Principalement connu pour ses déserts et ses chaleurs extrêmes, le royaume d’Arabie saoudite a été retenu le 4 octobre pour l’organisation des Jeux panasiatiques d’hiver de 2029. Que la somme de ces deux informations produise une dissonance cognitive ne surprendra personne. Encore moins dans le contexte des polémiques qui entourent déjà la prochaine Coupe du monde de football, prévue cet automne sur le sol d’un autre pays de la péninsule Arabique, le Qatar, dans des stades climatisés à ciel ouvert.

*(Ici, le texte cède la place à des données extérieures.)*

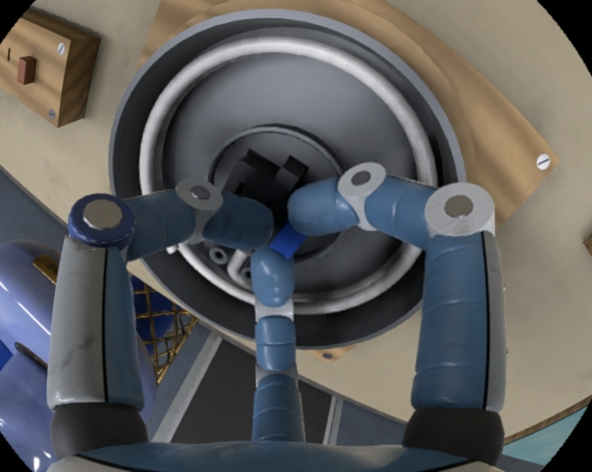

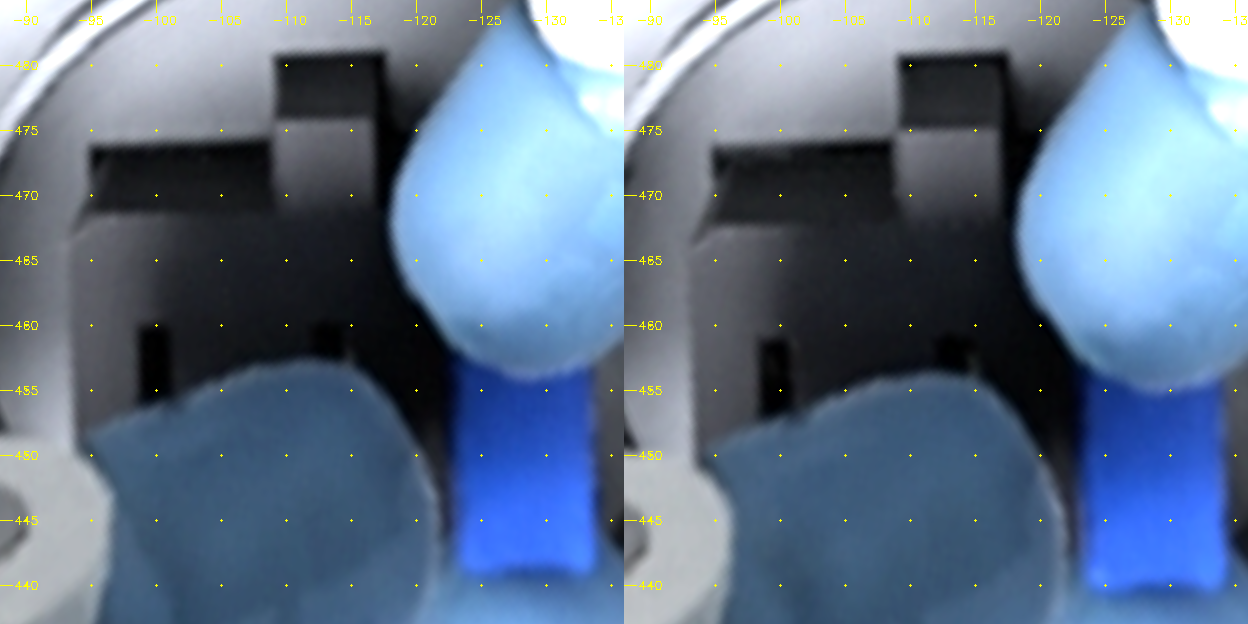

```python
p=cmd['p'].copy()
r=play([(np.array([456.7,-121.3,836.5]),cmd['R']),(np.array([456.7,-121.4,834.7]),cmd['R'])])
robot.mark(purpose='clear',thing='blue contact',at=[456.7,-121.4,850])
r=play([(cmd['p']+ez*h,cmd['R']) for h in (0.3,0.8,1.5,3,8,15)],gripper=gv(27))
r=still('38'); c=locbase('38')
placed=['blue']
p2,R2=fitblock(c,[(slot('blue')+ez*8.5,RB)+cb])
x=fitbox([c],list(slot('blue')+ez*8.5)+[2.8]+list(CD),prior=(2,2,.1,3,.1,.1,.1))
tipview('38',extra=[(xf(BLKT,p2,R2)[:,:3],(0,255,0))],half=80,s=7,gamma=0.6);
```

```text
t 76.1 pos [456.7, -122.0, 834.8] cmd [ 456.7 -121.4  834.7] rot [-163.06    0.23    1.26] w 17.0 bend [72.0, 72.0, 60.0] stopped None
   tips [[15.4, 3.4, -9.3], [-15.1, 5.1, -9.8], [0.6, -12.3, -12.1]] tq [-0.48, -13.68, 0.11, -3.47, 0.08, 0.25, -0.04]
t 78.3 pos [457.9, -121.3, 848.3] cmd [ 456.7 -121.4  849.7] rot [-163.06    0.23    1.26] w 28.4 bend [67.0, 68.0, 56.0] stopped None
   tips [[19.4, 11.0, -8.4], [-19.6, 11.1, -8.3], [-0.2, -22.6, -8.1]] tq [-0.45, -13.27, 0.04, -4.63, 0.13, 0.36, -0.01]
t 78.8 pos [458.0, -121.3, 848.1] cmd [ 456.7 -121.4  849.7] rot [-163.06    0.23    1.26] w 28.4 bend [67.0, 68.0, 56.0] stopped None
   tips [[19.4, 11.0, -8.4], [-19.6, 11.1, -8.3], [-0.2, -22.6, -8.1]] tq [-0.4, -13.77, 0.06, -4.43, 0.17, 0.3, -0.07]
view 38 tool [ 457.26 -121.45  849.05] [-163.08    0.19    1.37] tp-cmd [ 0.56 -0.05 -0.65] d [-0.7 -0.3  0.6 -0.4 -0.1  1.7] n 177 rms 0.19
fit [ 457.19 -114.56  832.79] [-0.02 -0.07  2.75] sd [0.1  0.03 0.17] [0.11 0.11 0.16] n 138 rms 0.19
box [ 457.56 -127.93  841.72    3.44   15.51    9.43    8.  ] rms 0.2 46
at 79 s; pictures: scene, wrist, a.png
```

La Chine avait ouvert la voie en février, lors des Jeux olympiques d’hiver organisés à Pékin, avec pour la première fois une neige totalement artificielle. Le royaume repousse plus loin encore les limites de l’absurde, avec les épreuves prévues de ski et de patinage de vitesse. Certes, il peut arriver qu’il neige, en Arabie saoudite, mais l’émoi que les rares flocons suscitent alors témoigne précisément de leur extrême rareté.

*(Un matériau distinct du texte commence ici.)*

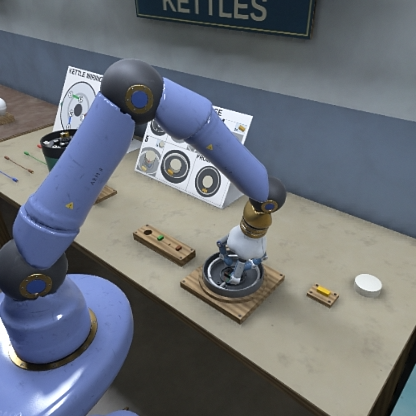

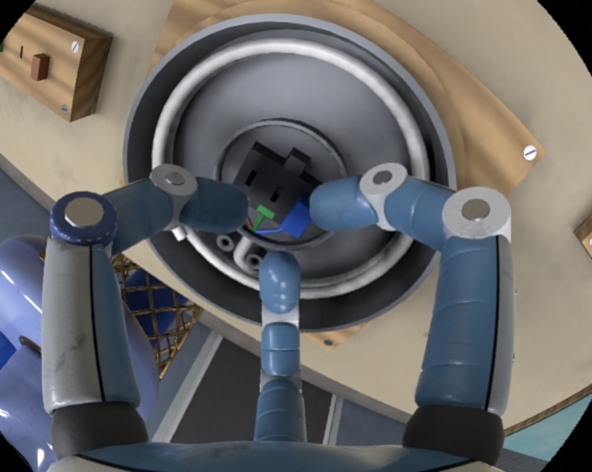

Ces Jeux asiatiques d’hiver se dérouleront dans la province de Tabouk, frontalière de la Jordanie et baignée par la mer Rouge. Elle fait face au détroit de Tiran, qui la sépare de la ville égyptienne de Charm El-Cheikh. La prochaine COP27 sur le changement climatique se tiendra justement dans cette dernière en novembre. Les délégués qui s’y presseront pourront disserter à loisir sur cette parabole saoudienne. Elle illustre à la perfection la subordination systématique des enjeux environnementaux aux impératifs de puissance et de prestige.
Il y a un an, le royaume d’Arabie saoudite lançait une « Initiative verte » pour parvenir à la neutralité carbone en 2060. Il était question de la plantation de milliards d’arbres, de réduction massive des émissions de gaz à effet de serre dès 2030, et du quasi-doublement des zones protégées du royaume, y compris dans la province de Tabouk. Le 24 septembre, à l’Assemblée générale des Nations unies, à New York, le délégué saoudien a d’ailleurs réitéré l’engagement de son pays dans la lutte contre le réchauffement climatique.
Le levier de l’argent
Ces objectifs louables restent manifestement compatibles, selon la logique saoudienne, avec l’affront environnemental que vont constituer la préparation et la tenue des Jeux asiatiques d’hiver. Leur organisation répond il est vrai à un objectif qui n’a rien à voir avec le sport et encore moins avec l’écologie. Il s’agit de promouvoir un projet qui tient particulièrement à cœur à l’homme fort de Riyad, le prince héritier Mohammed ben Salman, récemment promu premier ministre : la création ex nihilo dans cette province de Tabouk d’une cité futuriste, Neom.
Mohammed Ben Salman, dont la réputation reste entachée par l’assassinat et le démembrement du dissident Jamal Khashoggi, tente en fait de copier, avec quelques décennies de retard, la cité la plus clinquante des Emirats arabes unis, Dubaï. On ne peut mieux dire l’anachronisme d’un projet dont les éléments de langage renvoient au jargon inimitable des cabinets internationaux de conseil en stratégie.
Que l’hubris d’un potentat le conduise à embrasser la perspective de Jeux d’hiver en plein désert peut, hélas, se concevoir. Il est en revanche déplorable que le levier de l’argent conduise les comités d’organisation de tels événements à s’affranchir de toute autre considération et à rester sourds et aveugles à la prise de conscience dans les sociétés du coût toujours plus élevé des dérèglements climatiques, et de ce qui les alimente. Ces dérives sont des impasses. Il conviendrait de le reconnaître au plus vite.